All that said, Robert Haddick isn't convinced that decentralized networks will be successful, given the surveillance tools available to monitor the most likely comm systems for those decentralized networks.
LaRose thought that a blonde-haired, blue-eyed, United States passport holder (which she is) could be a highly useful counter-surveillance asset to a jihadist terror cell. Where she and her co-conspirators erred badly was in their use of the internet to communicate. As the U.S. District Court’s indictment of LaRose makes clear, the U.S. government, along with allied governments around the world, is very effectively using electronic surveillance to uncover terror conspiracies. The cases of Major Hasan and Umar Abdulmutallab are not exceptions; electronic surveillance and other intelligence gave advance warnings, which authorities discarded due to bureaucratic failings.

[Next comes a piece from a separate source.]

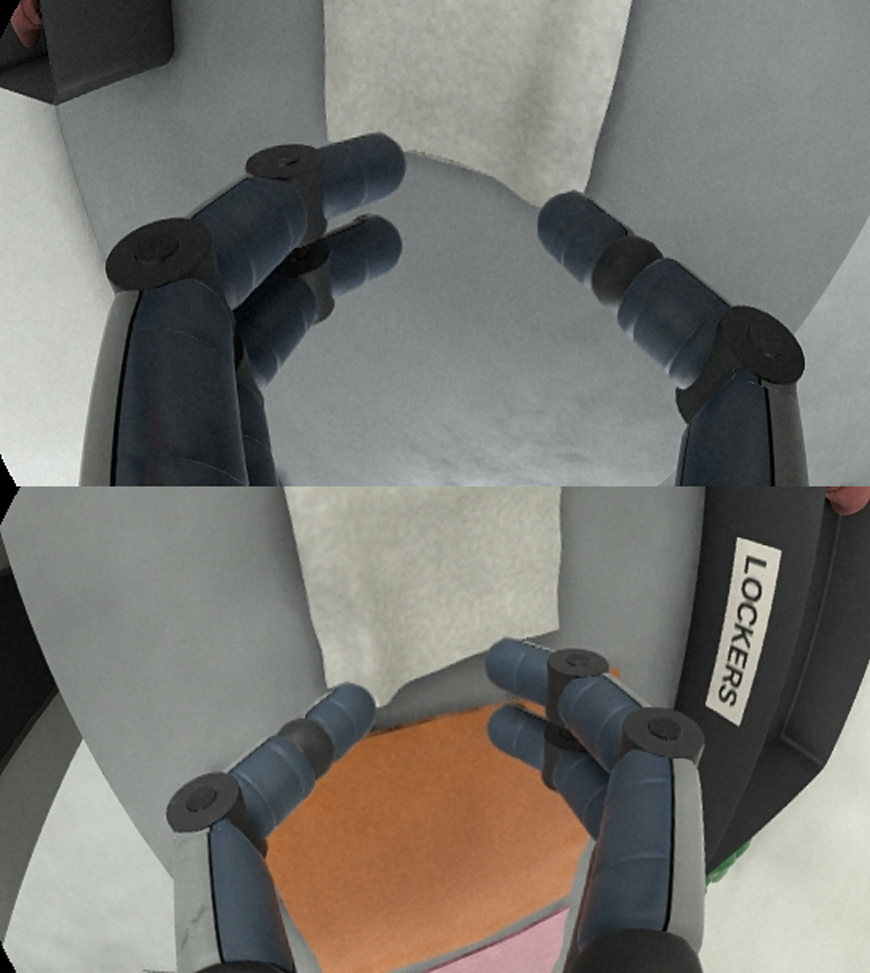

The decentralized terror model results in poor tradecraft, poor training, easy electronic monitoring, little internal security, and easy police penetration. Organizations typically address such weaknesses through institutional measures such as appointing quality leaders, establishing and enforcing higher standards, instituting training programs, removing incompetent personnel, etc. In other words, establishing central control. Al Qaeda can’t do these things, or at least not very easily.